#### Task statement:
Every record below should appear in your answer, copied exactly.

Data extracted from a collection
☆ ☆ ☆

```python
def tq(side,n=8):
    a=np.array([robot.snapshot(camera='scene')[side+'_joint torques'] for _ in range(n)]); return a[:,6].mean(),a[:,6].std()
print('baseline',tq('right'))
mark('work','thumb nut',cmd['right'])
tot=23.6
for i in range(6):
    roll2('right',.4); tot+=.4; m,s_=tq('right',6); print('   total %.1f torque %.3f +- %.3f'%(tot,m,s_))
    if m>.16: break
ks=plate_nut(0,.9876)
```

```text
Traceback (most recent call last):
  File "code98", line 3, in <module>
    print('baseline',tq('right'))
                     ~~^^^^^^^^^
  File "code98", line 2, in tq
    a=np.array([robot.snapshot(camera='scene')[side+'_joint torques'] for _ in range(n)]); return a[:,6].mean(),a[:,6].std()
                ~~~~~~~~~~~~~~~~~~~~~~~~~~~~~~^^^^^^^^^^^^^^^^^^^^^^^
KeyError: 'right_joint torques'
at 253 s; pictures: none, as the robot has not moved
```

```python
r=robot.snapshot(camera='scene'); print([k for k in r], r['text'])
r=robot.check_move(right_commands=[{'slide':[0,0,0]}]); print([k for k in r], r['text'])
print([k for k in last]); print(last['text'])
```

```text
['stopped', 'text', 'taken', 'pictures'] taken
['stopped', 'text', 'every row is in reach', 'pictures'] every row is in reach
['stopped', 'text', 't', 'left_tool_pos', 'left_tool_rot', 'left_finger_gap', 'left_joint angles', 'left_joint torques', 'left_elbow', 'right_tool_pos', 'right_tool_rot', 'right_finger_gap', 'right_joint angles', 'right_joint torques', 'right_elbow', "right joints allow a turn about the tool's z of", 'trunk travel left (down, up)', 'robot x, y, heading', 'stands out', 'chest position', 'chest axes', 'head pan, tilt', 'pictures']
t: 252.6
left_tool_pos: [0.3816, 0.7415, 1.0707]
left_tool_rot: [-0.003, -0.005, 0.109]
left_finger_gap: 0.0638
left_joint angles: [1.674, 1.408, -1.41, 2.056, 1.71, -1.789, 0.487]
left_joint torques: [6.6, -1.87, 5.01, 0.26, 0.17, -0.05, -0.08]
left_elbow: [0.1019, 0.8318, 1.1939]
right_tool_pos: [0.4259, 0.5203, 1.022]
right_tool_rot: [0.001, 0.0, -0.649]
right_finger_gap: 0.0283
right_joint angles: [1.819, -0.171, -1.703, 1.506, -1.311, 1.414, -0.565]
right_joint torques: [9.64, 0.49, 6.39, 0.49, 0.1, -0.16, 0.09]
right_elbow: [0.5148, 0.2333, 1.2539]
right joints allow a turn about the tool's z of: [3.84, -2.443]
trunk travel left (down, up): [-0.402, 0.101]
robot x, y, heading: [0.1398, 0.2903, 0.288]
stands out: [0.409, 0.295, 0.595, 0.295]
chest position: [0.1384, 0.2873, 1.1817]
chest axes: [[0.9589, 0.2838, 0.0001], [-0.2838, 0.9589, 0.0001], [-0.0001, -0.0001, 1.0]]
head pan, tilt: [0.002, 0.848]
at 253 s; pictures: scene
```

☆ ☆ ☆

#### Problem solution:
```python
def tq(side,n=8):
    a=np.array([robot.snapshot(camera='scene')[side+'_joint torques'] for _ in range(n)]); return a[:,6].mean(),a[:,6].std()
print('baseline',tq('right'))
mark('work','thumb nut',cmd['right'])
tot=23.6
for i in range(6):
    roll2('right',.4); tot+=.4; m,s_=tq('right',6); print('   total %.1f torque %.3f +- %.3f'%(tot,m,s_))
    if m>.16: break
ks=plate_nut(0,.9876)
```

```text
Traceback (most recent call last):
  File "code98", line 3, in <module>
    print('baseline',tq('right'))
                     ~~^^^^^^^^^
  File "code98", line 2, in tq
    a=np.array([robot.snapshot(camera='scene')[side+'_joint torques'] for _ in range(n)]); return a[:,6].mean(),a[:,6].std()
                ~~~~~~~~~~~~~~~~~~~~~~~~~~~~~~^^^^^^^^^^^^^^^^^^^^^^^
KeyError: 'right_joint torques'
at 253 s; pictures: none, as the robot has not moved
```

```python
r=robot.snapshot(camera='scene'); print([k for k in r], r['text'])
r=robot.check_move(right_commands=[{'slide':[0,0,0]}]); print([k for k in r], r['text'])
print([k for k in last]); print(last['text'])
```

```text
['stopped', 'text', 'taken', 'pictures'] taken
['stopped', 'text', 'every row is in reach', 'pictures'] every row is in reach
['stopped', 'text', 't', 'left_tool_pos', 'left_tool_rot', 'left_finger_gap', 'left_joint angles', 'left_joint torques', 'left_elbow', 'right_tool_pos', 'right_tool_rot', 'right_finger_gap', 'right_joint angles', 'right_joint torques', 'right_elbow', "right joints allow a turn about the tool's z of", 'trunk travel left (down, up)', 'robot x, y, heading', 'stands out', 'chest position', 'chest axes', 'head pan, tilt', 'pictures']
t: 252.6
left_tool_pos: [0.3816, 0.7415, 1.0707]
left_tool_rot: [-0.003, -0.005, 0.109]
left_finger_gap: 0.0638
left_joint angles: [1.674, 1.408, -1.41, 2.056, 1.71, -1.789, 0.487]
left_joint torques: [6.6, -1.87, 5.01, 0.26, 0.17, -0.05, -0.08]
left_elbow: [0.1019, 0.8318, 1.1939]
right_tool_pos: [0.4259, 0.5203, 1.022]
right_tool_rot: [0.001, 0.0, -0.649]
right_finger_gap: 0.0283
right_joint angles: [1.819, -0.171, -1.703, 1.506, -1.311, 1.414, -0.565]
right_joint torques: [9.64, 0.49, 6.39, 0.49, 0.1, -0.16, 0.09]
right_elbow: [0.5148, 0.2333, 1.2539]
right joints allow a turn about the tool's z of: [3.84, -2.443]
trunk travel left (down, up): [-0.402, 0.101]
robot x, y, heading: [0.1398, 0.2903, 0.288]
stands out: [0.409, 0.295, 0.595, 0.295]
chest position: [0.1384, 0.2873, 1.1817]
chest axes: [[0.9589, 0.2838, 0.0001], [-0.2838, 0.9589, 0.0001], [-0.0001, -0.0001, 1.0]]
head pan, tilt: [0.002, 0.848]
at 253 s; pictures: scene
```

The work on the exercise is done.